The impact of globalization
is not just on trade and production, or on services that have been public,
such as education. It also has an impact on culture, often overwhelming
local cultures with a commodified and homogenized transnational culture--described
by Peter McLaren as the "global amusement culture." The elimination
of legal barriers to the entry of transnational commercial culture is one
factor in its overpowering of the local. Still another, though, is
the development of technologies that are in themselves border-crashing.

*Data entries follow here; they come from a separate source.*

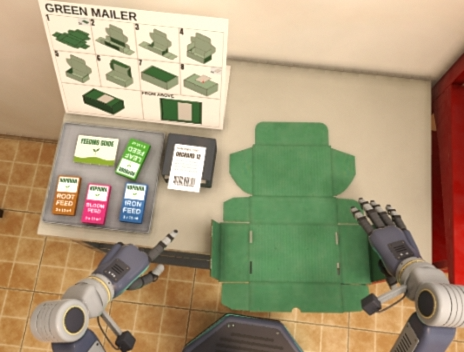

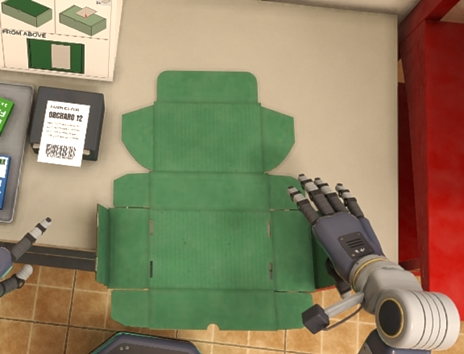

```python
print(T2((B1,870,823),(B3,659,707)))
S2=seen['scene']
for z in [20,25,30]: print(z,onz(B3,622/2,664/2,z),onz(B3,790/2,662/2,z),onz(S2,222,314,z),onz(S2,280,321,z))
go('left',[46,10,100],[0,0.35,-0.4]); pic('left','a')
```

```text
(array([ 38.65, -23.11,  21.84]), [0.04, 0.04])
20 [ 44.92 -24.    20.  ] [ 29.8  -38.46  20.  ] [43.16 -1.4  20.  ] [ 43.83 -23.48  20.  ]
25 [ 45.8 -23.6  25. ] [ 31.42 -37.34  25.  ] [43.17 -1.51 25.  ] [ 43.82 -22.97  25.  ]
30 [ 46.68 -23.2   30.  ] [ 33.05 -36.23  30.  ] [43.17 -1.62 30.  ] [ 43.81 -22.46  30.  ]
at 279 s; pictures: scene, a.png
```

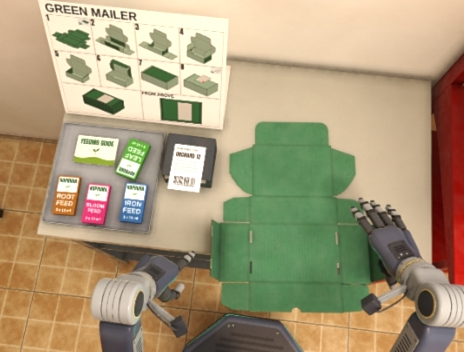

The new information technologies
can be used to challenge neo-liberalism, as the campaign against the MAI
used the Internet to organize internationally. However, as important
as information and communications technologies are as tools for those opposing
neoliberal globalization, they are only marginal in significance compared
to the ability of a handful of transnational media companies to flood the
globe with TV, video, film, news services and music. The impact of
these global media is described by Waters as placing under multinational
corporate control the culture and its social arrangements for the production,
exchange, and expression of signs and symbols--meanings, beliefs, and preferences,
tastes and values (Waters, 1995).
All of these neo-liberal
and globalizing directions have an important impact on education.

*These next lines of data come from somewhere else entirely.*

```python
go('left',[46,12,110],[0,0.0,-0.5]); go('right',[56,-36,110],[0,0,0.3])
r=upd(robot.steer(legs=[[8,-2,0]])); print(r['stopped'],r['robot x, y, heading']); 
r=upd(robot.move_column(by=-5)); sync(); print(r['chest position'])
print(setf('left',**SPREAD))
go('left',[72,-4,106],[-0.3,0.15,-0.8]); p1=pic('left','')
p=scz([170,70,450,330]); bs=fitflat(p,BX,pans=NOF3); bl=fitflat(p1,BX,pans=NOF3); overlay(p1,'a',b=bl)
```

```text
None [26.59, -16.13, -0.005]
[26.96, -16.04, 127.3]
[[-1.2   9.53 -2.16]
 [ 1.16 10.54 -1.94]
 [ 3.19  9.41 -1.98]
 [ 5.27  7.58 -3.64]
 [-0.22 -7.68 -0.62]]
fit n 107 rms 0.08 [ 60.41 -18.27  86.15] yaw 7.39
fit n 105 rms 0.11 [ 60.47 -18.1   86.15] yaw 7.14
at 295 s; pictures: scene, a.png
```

They affect who determines the substance of the curriculum, how education
is delivered, who has access to education and to how much, and how what
happens in schools is relevant to the cultural experiences of those being
educated. Some of these are dealt with in a companion paper on the
impact of fifteen years of neo-liberalism on education by Carlos López.
2.
Education and neo-liberal globalization.
Education is a major area
of government expenditure and is a significant potential target for privatization.
It is important in the neo-liberal project because of the size of the market
that it represents, the central importance of education to the economy,
and the potential challenge to corporate globalization if education succeeds
in producing critical citizens for a democratic society.
While basic education is
currently funded primarily by the state in most countries, the significant
costs to government make it an inviting target for cuts to expenditures.
In less developed countries, cuts have been driven by imposed structural
adjustments (International Monetary Fund SAPs). Cuts to expenditures
have meant limiting teacher salaries, creating worse teaching conditions
and, in some cases, imposing user fees. In developed countries similar
reductions have often been justified by the requirements of "global competitiveness"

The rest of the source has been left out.